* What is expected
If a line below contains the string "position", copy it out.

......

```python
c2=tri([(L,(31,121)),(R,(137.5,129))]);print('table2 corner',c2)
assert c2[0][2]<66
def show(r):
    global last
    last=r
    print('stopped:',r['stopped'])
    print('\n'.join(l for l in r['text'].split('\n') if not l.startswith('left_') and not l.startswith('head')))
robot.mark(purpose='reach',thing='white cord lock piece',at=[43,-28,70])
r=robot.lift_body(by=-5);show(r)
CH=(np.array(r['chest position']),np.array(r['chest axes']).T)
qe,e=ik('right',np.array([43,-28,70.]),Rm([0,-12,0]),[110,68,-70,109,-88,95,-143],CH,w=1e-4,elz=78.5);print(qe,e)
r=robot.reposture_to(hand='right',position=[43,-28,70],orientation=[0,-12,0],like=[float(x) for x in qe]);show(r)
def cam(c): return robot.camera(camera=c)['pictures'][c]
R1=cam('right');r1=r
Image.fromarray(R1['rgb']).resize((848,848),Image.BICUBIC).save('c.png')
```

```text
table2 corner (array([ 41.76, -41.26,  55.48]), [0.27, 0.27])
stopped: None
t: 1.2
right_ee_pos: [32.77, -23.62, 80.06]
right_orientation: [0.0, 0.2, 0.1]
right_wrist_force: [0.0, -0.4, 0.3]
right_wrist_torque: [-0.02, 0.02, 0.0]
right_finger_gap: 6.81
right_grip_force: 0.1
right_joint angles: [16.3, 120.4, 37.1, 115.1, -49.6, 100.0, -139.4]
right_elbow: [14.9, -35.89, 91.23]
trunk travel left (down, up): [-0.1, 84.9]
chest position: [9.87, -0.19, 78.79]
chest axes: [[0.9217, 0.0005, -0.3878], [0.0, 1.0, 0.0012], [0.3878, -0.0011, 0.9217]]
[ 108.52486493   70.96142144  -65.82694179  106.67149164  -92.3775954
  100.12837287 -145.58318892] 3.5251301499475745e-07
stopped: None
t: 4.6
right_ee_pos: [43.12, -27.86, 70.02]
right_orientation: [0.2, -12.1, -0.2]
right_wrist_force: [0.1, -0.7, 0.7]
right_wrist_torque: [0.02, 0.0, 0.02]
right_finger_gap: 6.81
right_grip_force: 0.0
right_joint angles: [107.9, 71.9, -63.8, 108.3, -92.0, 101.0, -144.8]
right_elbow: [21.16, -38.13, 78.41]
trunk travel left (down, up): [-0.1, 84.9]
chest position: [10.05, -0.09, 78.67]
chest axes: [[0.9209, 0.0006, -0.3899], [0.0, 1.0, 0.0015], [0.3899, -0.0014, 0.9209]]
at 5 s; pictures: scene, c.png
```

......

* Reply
CH=(np.array(r['chest position']),np.array(r['chest axes']).T)
r=robot.reposture_to(hand='right',position=[43,-28,70],orientation=[0,-12,0],like=[float(x) for x in qe]);show(r)
chest position: [9.87, -0.19, 78.79]
chest position: [10.05, -0.09, 78.67]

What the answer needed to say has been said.